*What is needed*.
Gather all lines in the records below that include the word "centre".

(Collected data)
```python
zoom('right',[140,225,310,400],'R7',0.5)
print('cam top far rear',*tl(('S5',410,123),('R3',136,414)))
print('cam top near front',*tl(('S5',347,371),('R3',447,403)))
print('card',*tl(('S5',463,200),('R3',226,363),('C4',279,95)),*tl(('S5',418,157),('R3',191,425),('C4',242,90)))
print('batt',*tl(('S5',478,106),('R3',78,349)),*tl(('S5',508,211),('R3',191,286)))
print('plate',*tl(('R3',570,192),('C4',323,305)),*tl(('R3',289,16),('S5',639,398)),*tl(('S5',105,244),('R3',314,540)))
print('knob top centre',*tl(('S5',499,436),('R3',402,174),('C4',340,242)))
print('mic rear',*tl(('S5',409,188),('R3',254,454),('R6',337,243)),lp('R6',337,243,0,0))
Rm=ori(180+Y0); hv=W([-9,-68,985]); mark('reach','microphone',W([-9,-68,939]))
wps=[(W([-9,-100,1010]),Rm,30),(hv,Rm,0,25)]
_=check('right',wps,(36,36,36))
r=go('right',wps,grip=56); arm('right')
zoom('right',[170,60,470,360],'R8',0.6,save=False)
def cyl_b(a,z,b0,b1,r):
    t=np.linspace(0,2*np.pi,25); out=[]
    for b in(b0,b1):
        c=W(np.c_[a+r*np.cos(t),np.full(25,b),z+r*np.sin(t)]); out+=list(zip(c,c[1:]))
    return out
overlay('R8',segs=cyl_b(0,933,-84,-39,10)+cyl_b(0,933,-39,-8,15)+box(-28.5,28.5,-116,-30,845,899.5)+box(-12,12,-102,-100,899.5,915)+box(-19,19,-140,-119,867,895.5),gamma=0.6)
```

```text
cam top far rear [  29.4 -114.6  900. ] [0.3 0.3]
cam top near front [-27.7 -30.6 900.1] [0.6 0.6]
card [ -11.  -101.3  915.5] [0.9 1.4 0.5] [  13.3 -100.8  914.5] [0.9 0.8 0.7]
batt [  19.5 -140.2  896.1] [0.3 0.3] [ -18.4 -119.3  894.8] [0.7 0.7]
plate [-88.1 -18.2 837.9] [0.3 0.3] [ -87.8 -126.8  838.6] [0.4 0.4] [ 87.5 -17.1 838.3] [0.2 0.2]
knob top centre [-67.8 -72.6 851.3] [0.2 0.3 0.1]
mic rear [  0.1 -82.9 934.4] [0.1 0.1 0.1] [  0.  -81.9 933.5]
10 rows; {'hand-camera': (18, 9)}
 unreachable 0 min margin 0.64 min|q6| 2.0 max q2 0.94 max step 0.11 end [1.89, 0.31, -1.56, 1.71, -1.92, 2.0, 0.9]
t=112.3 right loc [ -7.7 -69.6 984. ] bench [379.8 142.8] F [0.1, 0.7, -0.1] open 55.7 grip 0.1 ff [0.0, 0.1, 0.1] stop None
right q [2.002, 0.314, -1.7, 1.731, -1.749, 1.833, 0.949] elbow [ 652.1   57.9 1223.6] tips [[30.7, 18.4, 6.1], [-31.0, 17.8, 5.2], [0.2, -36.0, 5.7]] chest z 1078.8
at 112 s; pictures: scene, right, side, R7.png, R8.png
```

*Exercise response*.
print('knob top centre',*tl(('S5',499,436),('R3',402,174),('C4',340,242)))
knob top centre [-67.8 -72.6 851.3] [0.2 0.3 0.1]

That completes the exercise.